- Directed by: Marwan Hamed
- Written by: Ahmed Mourad
- Starring: Karim Abdel Aziz Nelly Karim Hend Sabry Shereen Reda
- Cinematography: Ahmed El Morsi
- Edited by: Mohamed Attia
- Music by: Hesham Nazih, Mohamed Elhusseini
- Production companies: Rotana TV Synergy Films
- Distributed by: Rotana TV Rotana Studios
- Release date: July 25, 2019;
- Running time: 130 minutes
- Country: Egypt
- Language: Arabic

= The Blue Elephant 2 =

2019 film by Marwan Hamed

The Blue Elephant 2 (2 الفيل الأزرق, translit. Al Fil Al Azraq 2) is a 2019 Egyptian drama horror mystery crime thriller film directed by Marwan Hamed. The film is a sequel to the 2014 box office hit film The Blue Elephant. Produced under the banner Rotana Film Production and Synergy Films, most of the crew members who were originally part of the prequel were retained. The film stars Karim Abdel Aziz, Khaled El Sawy, Nelly Karim and Shereen Reda in the lead roles.
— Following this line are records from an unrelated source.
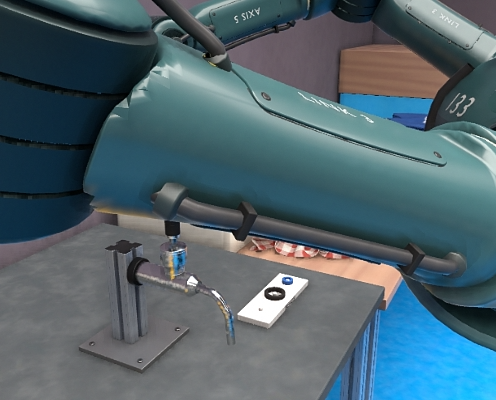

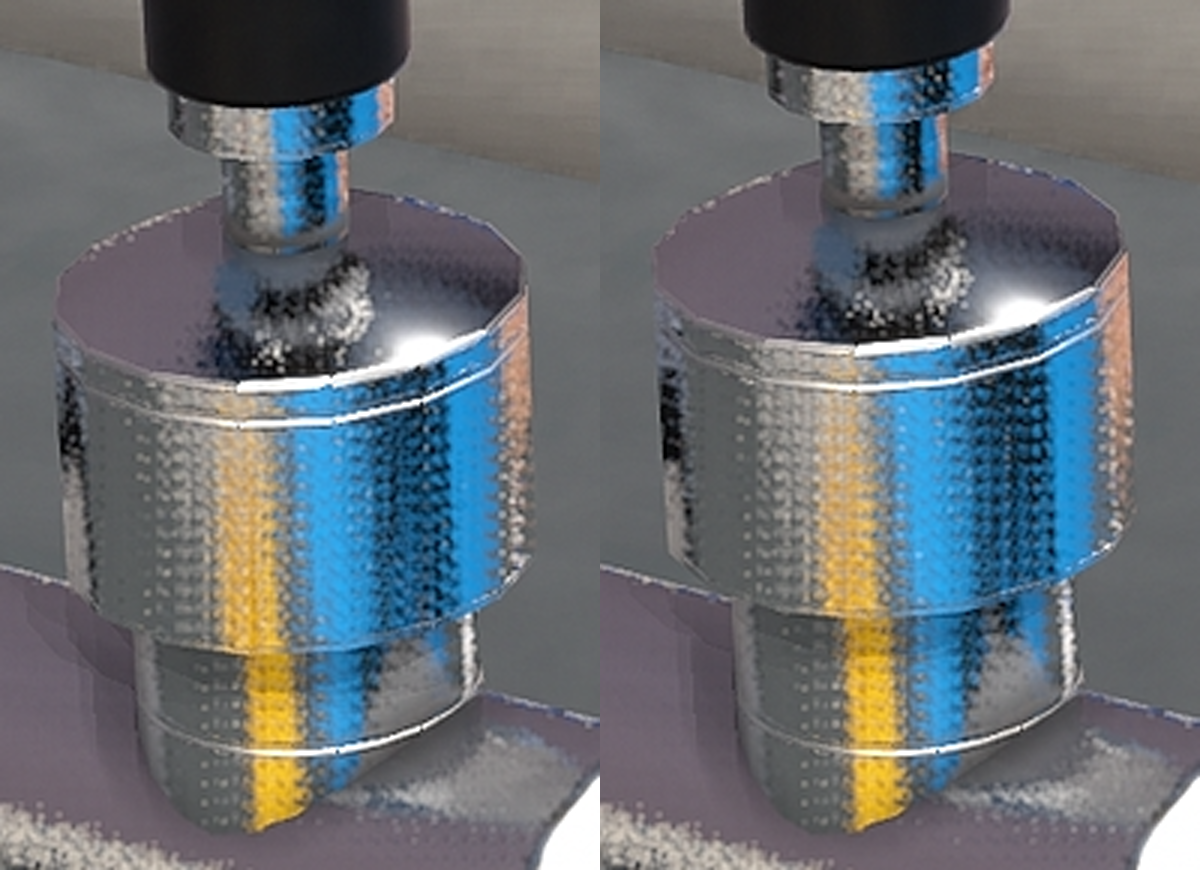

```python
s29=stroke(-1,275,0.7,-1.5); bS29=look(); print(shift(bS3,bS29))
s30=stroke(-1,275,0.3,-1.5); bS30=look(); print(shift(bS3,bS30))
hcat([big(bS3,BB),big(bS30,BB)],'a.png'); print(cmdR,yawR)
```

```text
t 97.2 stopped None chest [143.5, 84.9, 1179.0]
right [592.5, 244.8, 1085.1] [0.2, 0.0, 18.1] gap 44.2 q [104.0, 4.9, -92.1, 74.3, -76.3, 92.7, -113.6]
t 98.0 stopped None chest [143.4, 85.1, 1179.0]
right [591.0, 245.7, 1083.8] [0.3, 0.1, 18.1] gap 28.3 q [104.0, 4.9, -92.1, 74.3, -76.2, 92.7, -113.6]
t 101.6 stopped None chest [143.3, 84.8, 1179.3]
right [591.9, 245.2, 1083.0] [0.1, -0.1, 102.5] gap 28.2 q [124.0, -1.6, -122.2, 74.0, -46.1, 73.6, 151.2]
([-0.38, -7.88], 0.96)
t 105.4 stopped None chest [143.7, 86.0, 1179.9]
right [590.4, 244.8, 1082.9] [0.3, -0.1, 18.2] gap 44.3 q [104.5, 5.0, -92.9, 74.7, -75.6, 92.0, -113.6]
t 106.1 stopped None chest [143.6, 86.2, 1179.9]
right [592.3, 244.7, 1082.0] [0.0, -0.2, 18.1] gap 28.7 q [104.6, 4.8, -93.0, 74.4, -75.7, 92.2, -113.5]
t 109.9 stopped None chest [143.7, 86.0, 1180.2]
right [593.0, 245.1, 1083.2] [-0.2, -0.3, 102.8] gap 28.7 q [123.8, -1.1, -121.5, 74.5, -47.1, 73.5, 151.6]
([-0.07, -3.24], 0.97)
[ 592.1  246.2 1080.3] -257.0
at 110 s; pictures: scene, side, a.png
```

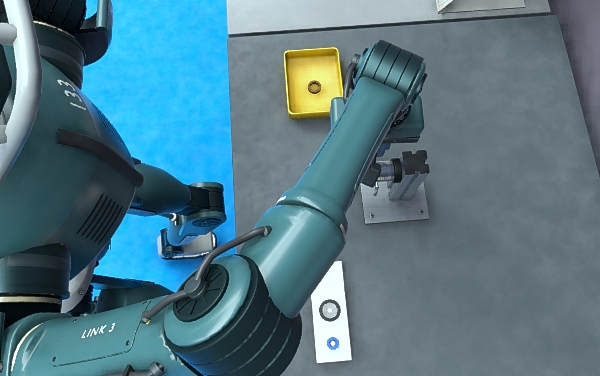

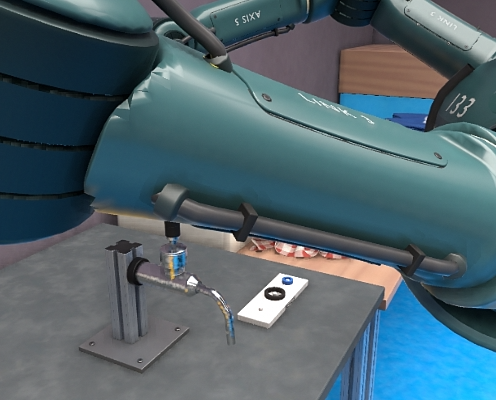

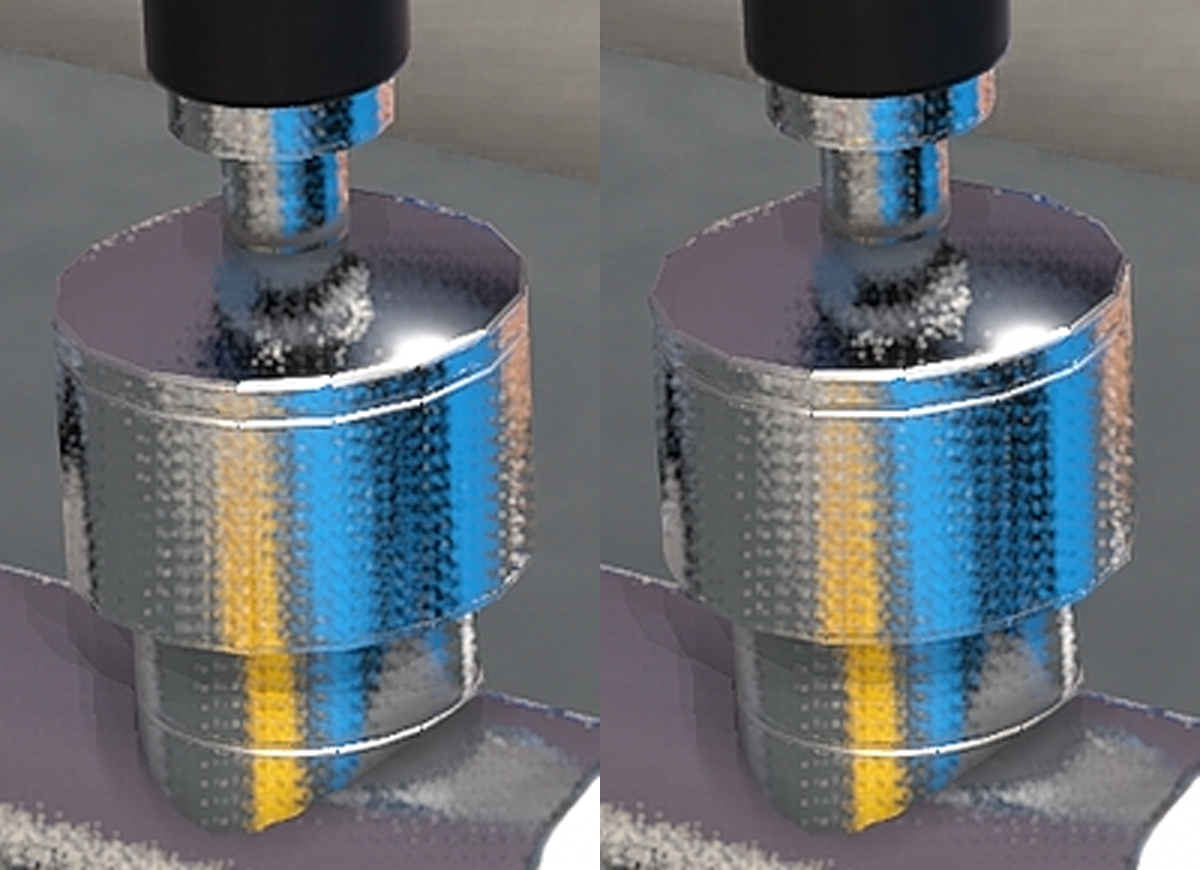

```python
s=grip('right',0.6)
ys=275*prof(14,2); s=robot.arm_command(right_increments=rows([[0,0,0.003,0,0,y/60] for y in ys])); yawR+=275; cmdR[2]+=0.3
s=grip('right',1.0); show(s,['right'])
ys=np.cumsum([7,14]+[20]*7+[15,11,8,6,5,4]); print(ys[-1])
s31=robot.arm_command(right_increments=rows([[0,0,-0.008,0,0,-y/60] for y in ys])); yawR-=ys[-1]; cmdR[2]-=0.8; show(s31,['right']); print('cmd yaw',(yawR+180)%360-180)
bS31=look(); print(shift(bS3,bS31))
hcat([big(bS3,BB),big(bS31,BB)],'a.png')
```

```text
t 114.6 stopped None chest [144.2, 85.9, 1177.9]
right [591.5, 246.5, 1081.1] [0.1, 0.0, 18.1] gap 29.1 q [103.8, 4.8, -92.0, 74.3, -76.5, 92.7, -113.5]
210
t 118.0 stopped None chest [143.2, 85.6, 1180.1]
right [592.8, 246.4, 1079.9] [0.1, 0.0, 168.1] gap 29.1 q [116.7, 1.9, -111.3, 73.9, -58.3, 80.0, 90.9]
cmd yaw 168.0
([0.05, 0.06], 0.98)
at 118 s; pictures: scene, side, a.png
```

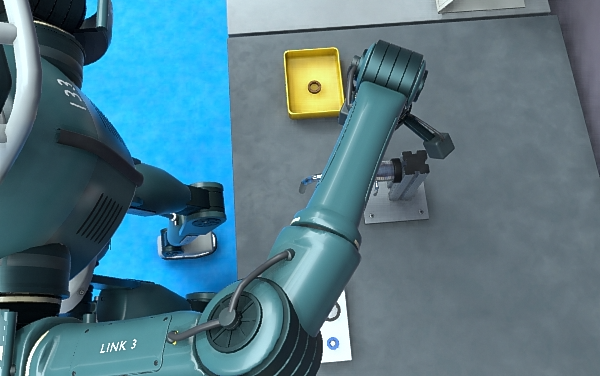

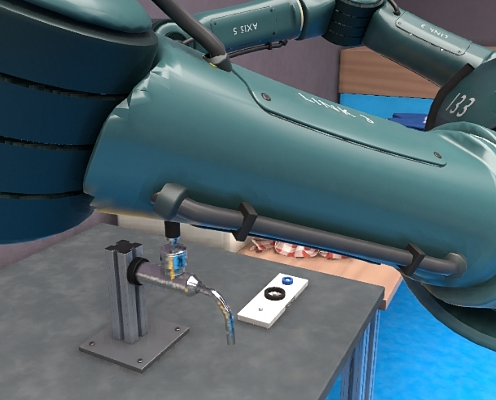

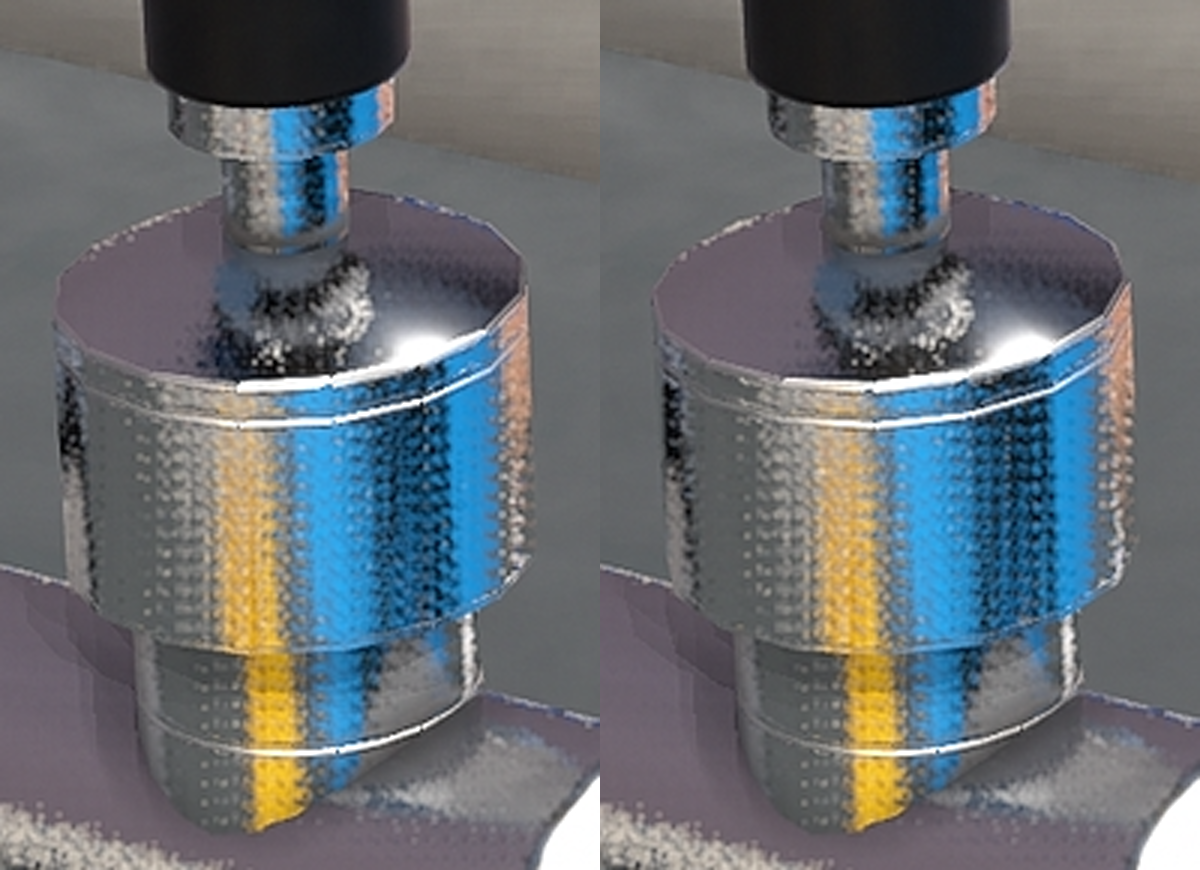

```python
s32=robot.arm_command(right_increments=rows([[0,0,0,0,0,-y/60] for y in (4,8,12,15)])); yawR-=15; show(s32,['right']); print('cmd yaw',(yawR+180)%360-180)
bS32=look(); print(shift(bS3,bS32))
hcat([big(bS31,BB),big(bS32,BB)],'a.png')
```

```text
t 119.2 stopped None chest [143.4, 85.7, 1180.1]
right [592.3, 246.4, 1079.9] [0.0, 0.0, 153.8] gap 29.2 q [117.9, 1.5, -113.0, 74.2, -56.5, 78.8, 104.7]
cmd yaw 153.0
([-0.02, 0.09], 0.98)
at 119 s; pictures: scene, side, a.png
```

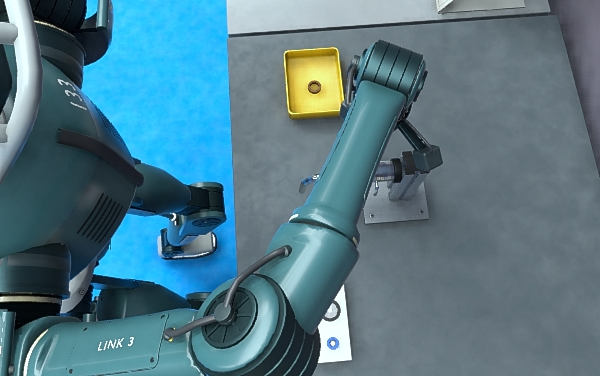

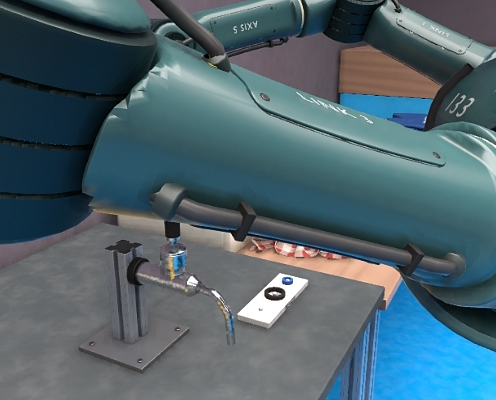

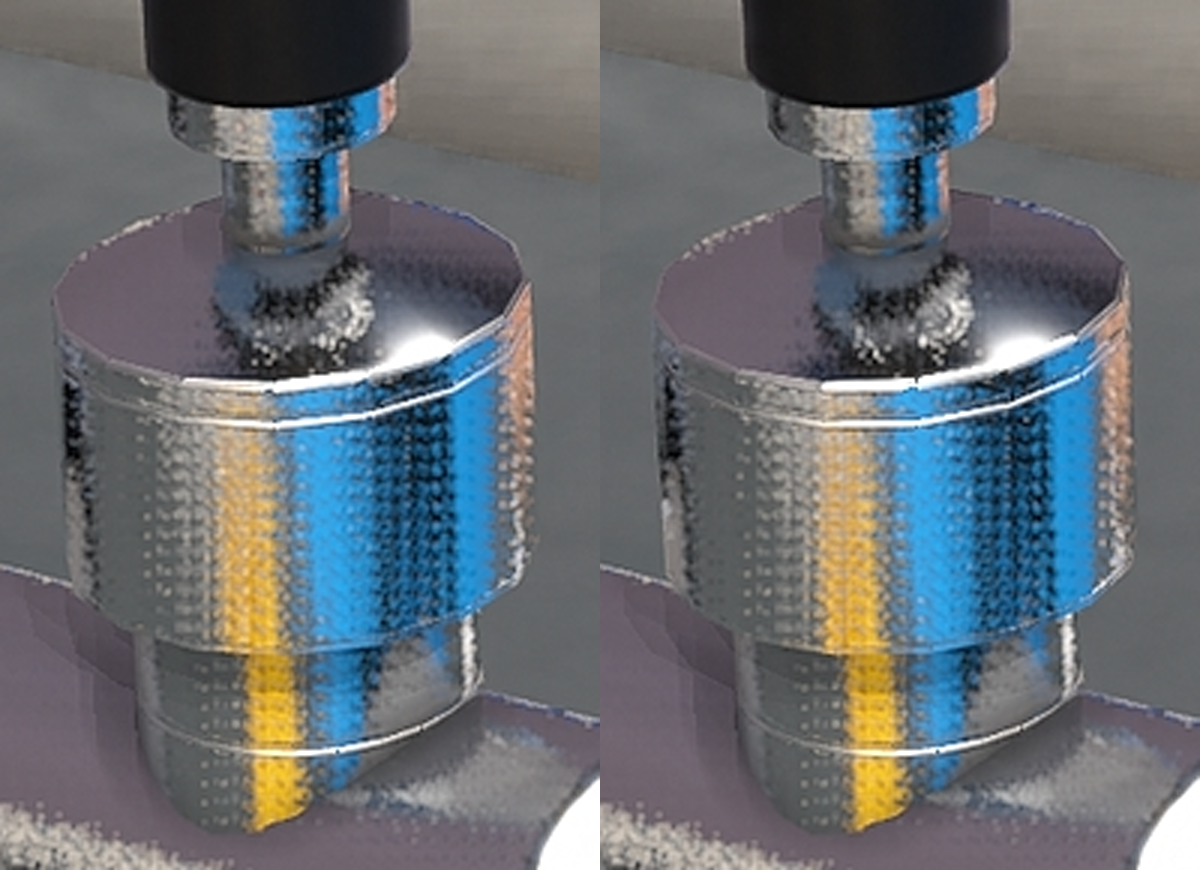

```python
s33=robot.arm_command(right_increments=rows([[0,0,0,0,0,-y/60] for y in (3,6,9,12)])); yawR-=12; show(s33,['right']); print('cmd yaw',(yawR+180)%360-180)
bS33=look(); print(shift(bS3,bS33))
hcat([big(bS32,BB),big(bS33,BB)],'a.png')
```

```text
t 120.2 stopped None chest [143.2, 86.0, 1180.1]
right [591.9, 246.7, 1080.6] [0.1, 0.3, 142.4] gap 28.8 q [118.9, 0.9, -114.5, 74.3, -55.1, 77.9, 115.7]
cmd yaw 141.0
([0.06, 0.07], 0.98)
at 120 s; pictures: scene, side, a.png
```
Principal photography of the film commenced in November 2018. The film had its theatrical release on 25 July 2019 and received positive reviews from the critics. Similar to the prequel film, it also became a successful venture at the box office. It also became the highest grossing Egyptian film in the history of Egyptian cinema collecting at the box office.

== Plot ==
Dr. Yehia (Karim Abdel Aziz) is now married to Lobna (Nelly Karim) and fathered another child with her. He has abandoned psychology and currently works in real estate.

A new inmate in the women's section of the psychiatric hospital, Farida, killed her son and husband, and claimed she had no memory of it. When questioned, she insists that she must see Dr. Yehia to confess to him what happened. She is a former colleague of Yehia's wife at the bank she used to work at.

Farida emphasizes the death of his entire family is only three nights away. She prophesies that the family dog will die on the first night, and later that he will encounter the Blue Elephant in a tragic accident.

On the first night, the dog dies. The next morning, Yehia's car crashes into a truck with a blue elephant logo. Later, his two children inexplicably become unconscious.

Yehia then acquires the blue elephant pills in an attempt to control things and solve the puzzles he faces. Like in the first film, he sees visions of the past and meets the demonic woman who has controlled Farida's body.

== Cast ==

- Karim Abdel Aziz as Dr. Yehia Rashed
- Khaled El Sawy as Sherif Al Kordy
- Nelly Karim as Lobna
- Hend Sabry as Farida
- Shereen Reda as Deega
- Eyad Nassar as Akram
- Tara Emad as Mermed
- Amgad Elsharqawy as Joy
- Maha Abou Ouf as Mother of Farida

== Marketing ==
The official trailer of the film was unveiled by the film director on 10 June 2019 and it crossed 15 million views within the 24 hours.